Photo: Archives TC Média

«Moi, dans mon temps, à l’école… » Par un pur adon, le gars qui parlait ainsi avait sensiblement le même âge que moi. Fatalement, ses années d’école correspondaient exactement à mes années d’école. Fallait l’entendre. C’était tellement mieux! La compétence des profs, la pertinence des matières enseignées, le taux de réussite des élèves, la discipline, l’esprit de groupe et bla-bla-bli et bla-bla-bla… Je l’ai presque cru, jusqu’au moment où des souvenirs sont remontés jusqu’à ma calvitie.

Je suis un pur produit de l’école publique. De toute façon, pour s’inscrire au privé à l’époque, il fallait soit être très riche, soit avoir pris beaucoup de retard sur les autres. Heureusement, je ne souffrais d’aucune de ces tares. Dans mon quartier de l’est, quand on atteignait le secondaire, on séparait les filles des gars. En 1974, en tout cas, c’était encore comme ça.

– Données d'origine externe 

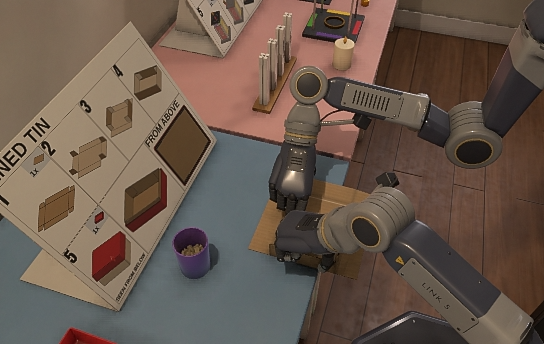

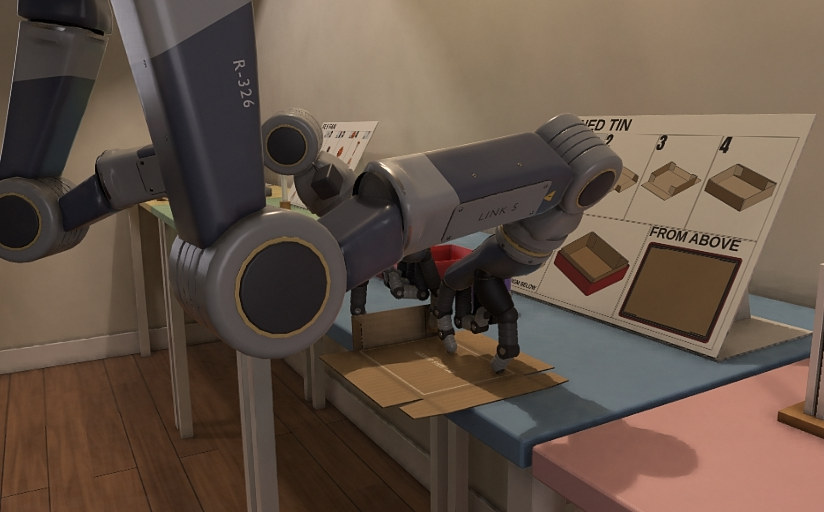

À l’école des gars, ça jouait dur. Très dur. Dans la cour, dans les corridors et même dans la classe, les coups de poing, les jambettes et les insultes faisaient partie du programme quotidien. Souvent, les profs laissaient aller ça, comme si c’était normal. Certains profitaient en quelque sorte de la situation et n’attendaient pas nécessairement la remise des notes pour y aller d’une généreuse distribution de taloches en pleine face. À l’école des gars, c’est fou ce que se permettaient ceux qui étaient en position d’autorité. L’interdiction de répliquer y était pour beaucoup, j’imagine. Tant de courage…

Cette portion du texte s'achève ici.